We are given 4 different items with the following frequency:
Item A: 9 times
Item B: 9 times
Item C: 6 times
Item D: 3 times
How many combinations of these items can we produce that contain at most 3 different items, e.g.
Combination 1: 0 times item A, 1 times item B, 3 times item C, 3 times item D.
My solution is $10*10*7*4-9*9*6*3$. We have 10 ways of taking item A (either 0 times, 1, times, …, 9 times), 10 ways of taking item B, 7 of taking item C and 3 of taking item D. From this solution I subtract all the combinations that take exactly 4 different items.
But my friend states that the solution should be $2*(10*7*4)+10*10*7+10*10*4$ where you count the possible combination for each case of leaving this item out.
Which one of us is right?
Best Answer
$2 \cdot (10 \cdot 7 \cdot 4) + 10 \cdot 10 \cdot 7 + 10 \cdot 10 \cdot 4 ~$ has duplicates.

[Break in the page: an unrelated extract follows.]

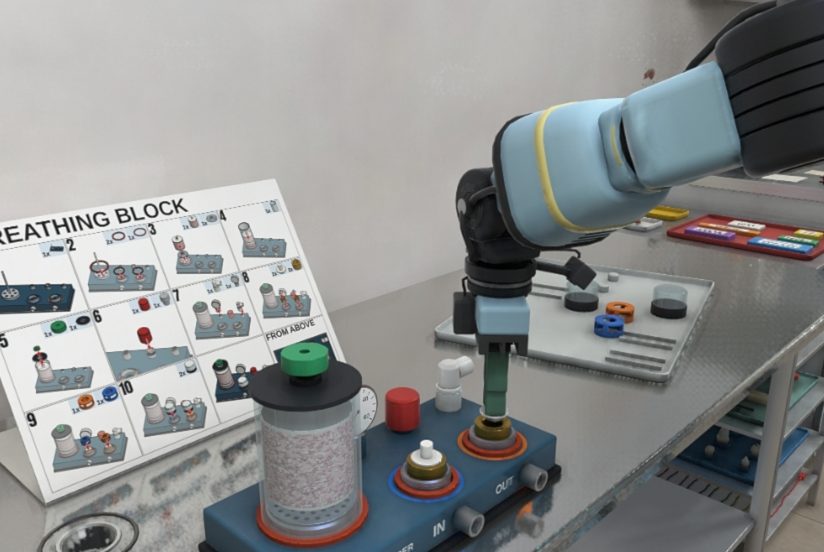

For example, when you leave out item $A$ and count combinations with items $B, C$ and $D$, it also counts combinations where there are only items $C$ and $D$.Now when you leave out item $B$ and count combinations with items $A, C$ and $D$, it again counts combinations where only items $C$ and $D$ are present.
Your work is correct. Also note it includes combination where you do not pick any of the items. In case you must pick at least one item, you will have to subtract $1$ from your answer.